Tres crímenes rituales, de Marcel Jouhandeau
La Historia ha recubierto la tierra con numerosos crímenes que, aún a día de hoy, siguen sorprendiendo al más respetable de los mortales – si es que alguno queda – y acaparando ríos de tinta que suponen una especie de luz a la que no podemos dejar de mirar por mucho que sepamos – porque lo sabemos – que nos provocará daños a la vista. Hay, por tanto, una especie de obsesión por el mundo criminal que convierte a quien lo lee, como si por el efecto de un espejo se tratase, en ciudadanos respetables que jamás cometerían el crimen sobre el que están leyendo. Tres crímenes rituales son tres relatos de lo que, en las épocas en las que se cometieron, supusieron tres crímenes para la mente y la vida de un autor que, ya desde su fantástico prólogo, nos advierten que fue un escritor que se sentía maravillado por diferentes temas y de índole bien diferente. Y como si fuera una de esas estaciones en las que el silencio va haciendo mella y no hay refugios a nuestro alrededor, nos veremos en un momento poniéndonos en la piel de las víctimas, pero también de los verdugos, e incluso de los cómplices que, bien por su silencio bien por su voz sibilina que se introducía en las mentes de los que después cometieron el crimen, difuminando a la perfección esa línea roja que separa la inocencia de la culpabilidad, la naturaleza bondadosa de la que hacen gala los humanistas con el verdadero instinto que surge cuando, en un momento determinado, quitar una vida es el único objetivo que nuestra mente puede crear.
Tres crímenes que, seguidos desde el público, se convierten aquí en relatos donde una fotografía fija de la realidad nos devuelve a la realidad más absoluta, aquella en la que hombres y mujeres cruzan la línea y hunden el cuchillo en la carne.

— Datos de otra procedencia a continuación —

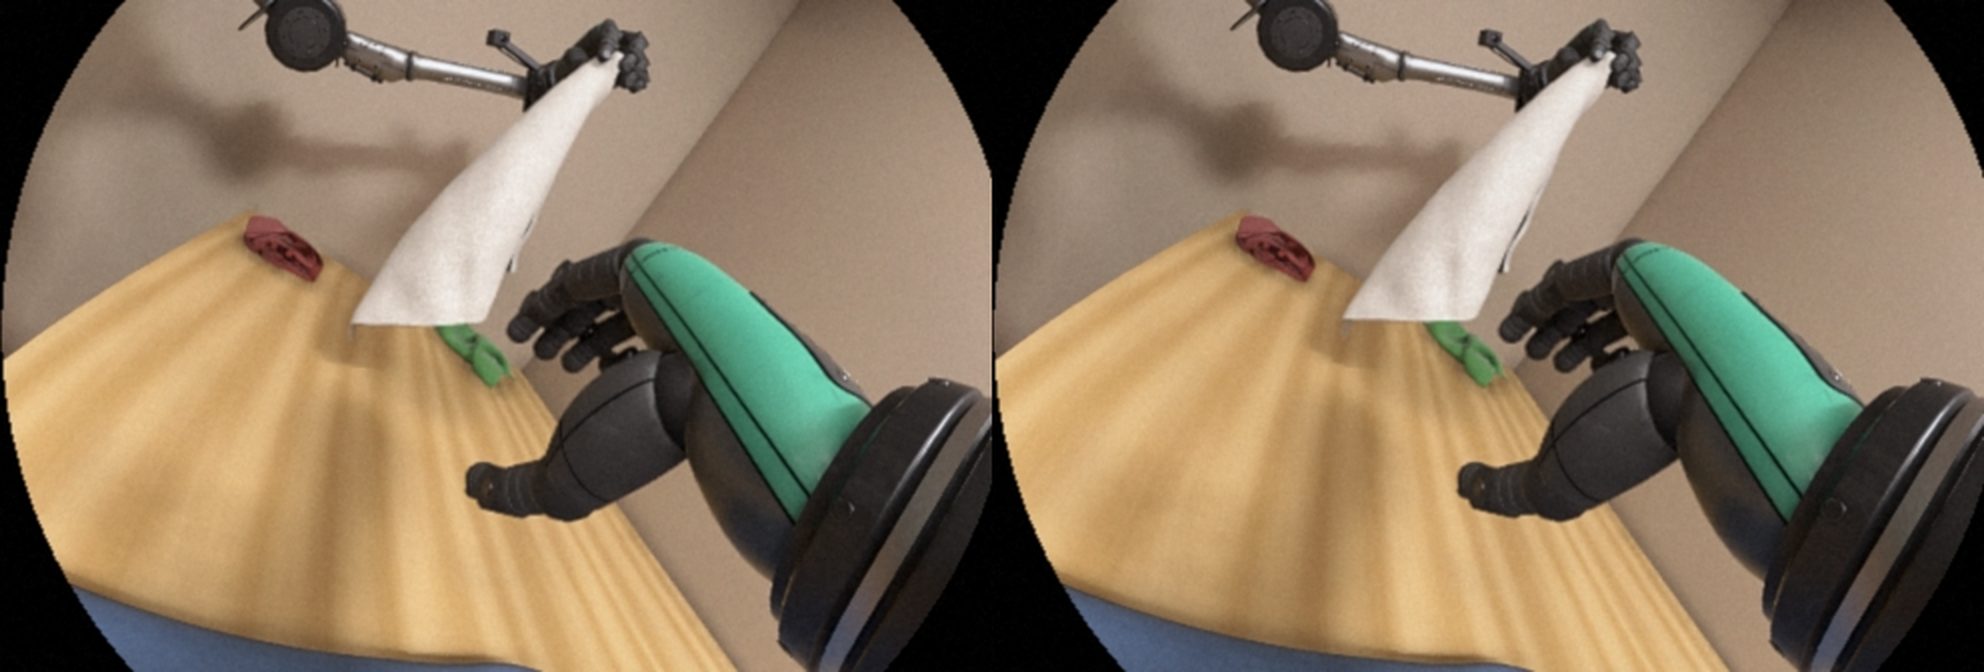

Solemos juzgar a un libro por su extensión. Lo hacemos porque parece que – y eso me ha sucedido mucho en la librería – si el libro no es lo suficientemente extenso, es como si no fuera a tener la calidad necesaria para que nos produzca el vértigo que, en ocasiones, buscamos en la literatura. Si esto fuera así, si esa fuera la verdad absoluta que se esconde detrás de la edición, uno se perdería Tres crímenes rituales y lo lamentaría, como esas oportunidades que se pierden y no vuelven, como los trenes que cierran sus puertas y no vuelven por mucho que los esperemos. Marcel Jouhandeau traza aquí la visión del juicio de tres crímenes que supusieron un verdadero escándalo en la época en la que fueron cometidos – de obligada lectura el prólogo de Eduardo Berti como momento impagable para descubrir mucho más no sólo sobre lo que lleva detrás este libro sino de la vida del autor – y nos permite adentrarnos de lleno en esa especie de maldad pero de admiración a la vez, que convierten a la pareja formada por víctima y asesino en una especie de relación que permanece en el tiempo, ligada a la sangre y al arma con el que fue realizado un crimen que, sacudiendo a la población, también la convierte en pequeñas ovejas mansas por las decisiones de la justicia.

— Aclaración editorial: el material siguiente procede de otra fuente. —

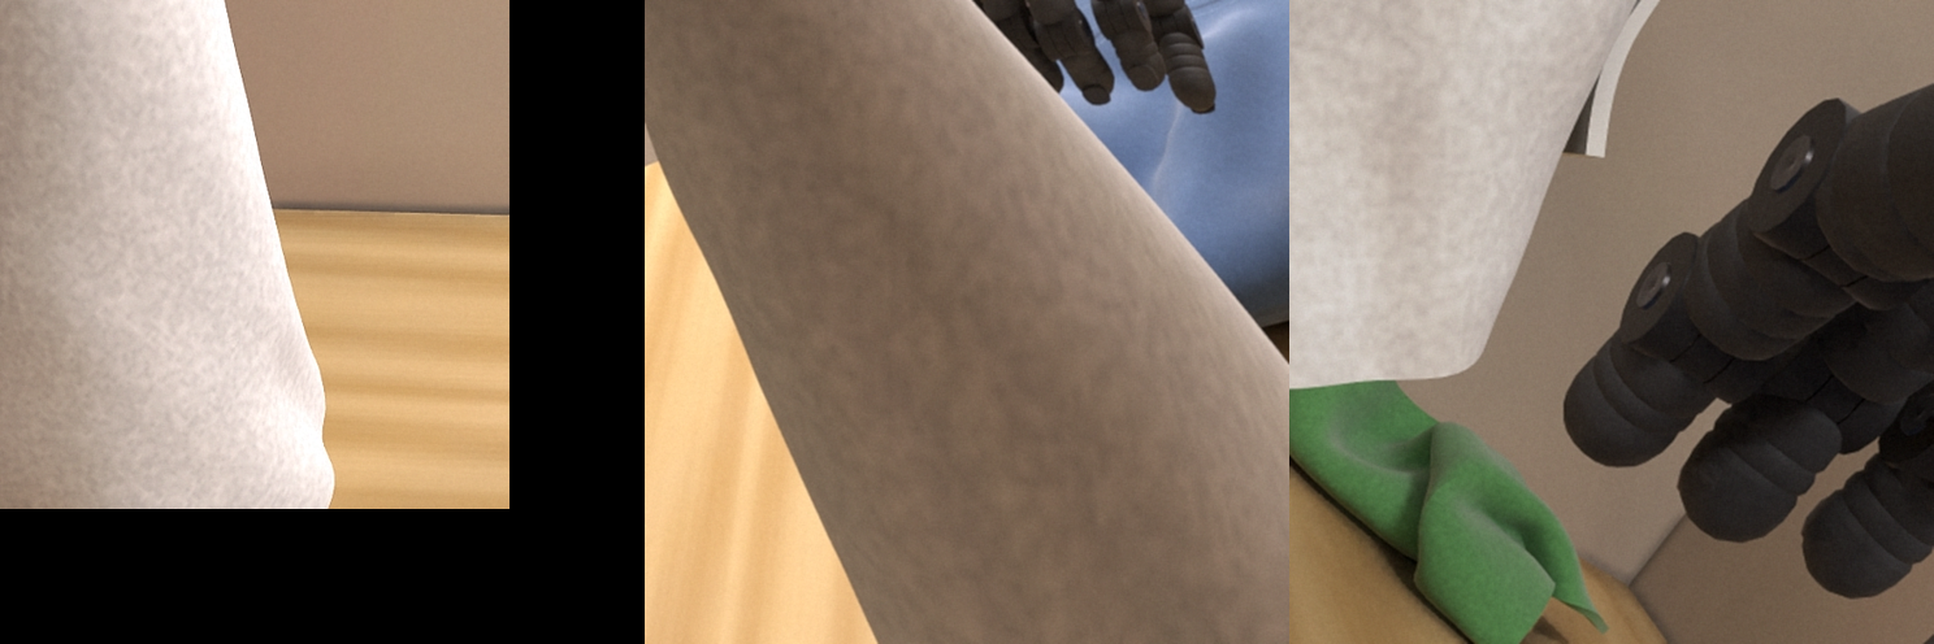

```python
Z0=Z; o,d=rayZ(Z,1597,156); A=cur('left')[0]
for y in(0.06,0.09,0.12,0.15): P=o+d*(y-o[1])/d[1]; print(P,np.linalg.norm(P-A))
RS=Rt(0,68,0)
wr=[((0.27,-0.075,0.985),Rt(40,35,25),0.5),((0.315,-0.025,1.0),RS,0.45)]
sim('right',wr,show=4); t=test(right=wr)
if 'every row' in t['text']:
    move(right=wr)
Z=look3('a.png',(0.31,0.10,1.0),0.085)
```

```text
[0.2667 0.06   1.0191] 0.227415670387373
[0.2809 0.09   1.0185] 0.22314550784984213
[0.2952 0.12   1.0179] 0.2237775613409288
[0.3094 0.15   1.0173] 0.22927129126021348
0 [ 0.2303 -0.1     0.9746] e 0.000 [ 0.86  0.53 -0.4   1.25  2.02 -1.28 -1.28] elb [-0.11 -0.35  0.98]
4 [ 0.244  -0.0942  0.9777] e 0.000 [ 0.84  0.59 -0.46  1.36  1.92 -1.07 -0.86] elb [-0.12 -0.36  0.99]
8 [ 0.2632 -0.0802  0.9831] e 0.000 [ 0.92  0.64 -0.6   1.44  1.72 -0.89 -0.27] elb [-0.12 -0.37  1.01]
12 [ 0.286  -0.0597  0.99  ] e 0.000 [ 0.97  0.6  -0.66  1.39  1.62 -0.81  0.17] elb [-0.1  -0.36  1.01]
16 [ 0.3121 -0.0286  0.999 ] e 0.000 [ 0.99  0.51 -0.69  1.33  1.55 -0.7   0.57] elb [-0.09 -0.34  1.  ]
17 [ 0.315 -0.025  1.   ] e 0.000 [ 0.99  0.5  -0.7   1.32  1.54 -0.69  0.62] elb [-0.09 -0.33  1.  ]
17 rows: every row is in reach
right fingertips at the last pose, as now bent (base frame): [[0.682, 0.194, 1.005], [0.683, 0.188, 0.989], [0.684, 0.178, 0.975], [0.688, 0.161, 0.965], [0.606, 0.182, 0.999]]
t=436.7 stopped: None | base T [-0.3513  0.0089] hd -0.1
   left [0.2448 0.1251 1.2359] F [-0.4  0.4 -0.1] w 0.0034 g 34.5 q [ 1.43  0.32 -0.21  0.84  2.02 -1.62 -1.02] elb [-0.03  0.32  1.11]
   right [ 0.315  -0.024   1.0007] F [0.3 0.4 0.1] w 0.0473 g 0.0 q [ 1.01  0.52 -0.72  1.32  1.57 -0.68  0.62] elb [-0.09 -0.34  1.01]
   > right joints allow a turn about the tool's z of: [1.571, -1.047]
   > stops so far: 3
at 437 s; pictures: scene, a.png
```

Pero si bien leer sobre crímenes horrendos como el de Los amantes de Vendôme – un crimen al que no se le consigue poner nombre nunca por el horror que suscitan – o incluso desvelando los pormenores de El crimen del cura de Uruffe, Marcel Jouhandeau convierte lo que podría parecer un simple folleto, en una nota al pie de página en cualquier medio de comunicación de sucesos, en una visión atinada de lo que el crimen significa, en una pequeña radiografía donde tanto el alma como el cuerpo tienen un significado concreto, un mensaje que, como en la mano ensangrentada que se nos presenta en la portada de Tres crímenes rituales, gotea ensuciando esa realidad tan pura que todos creemos vivir. Porque inmersos todos en este pequeño libro, en este libro fino pero no por ello menos intenso, nos convertimos en espectadores fortuitos de cuál es la naturaleza de un hombre, una mujer – no hay diferencias de sexos – que comete un acto tan simple como blandir un cuchillo y que tiene consecuencias que jamás nos hubiéramos planteado. De nuevo, la delgada línea entre el silencio y el grito, entre la limpieza y la suciedad de la sangre, entre el bien moral y el mal más endemoniado.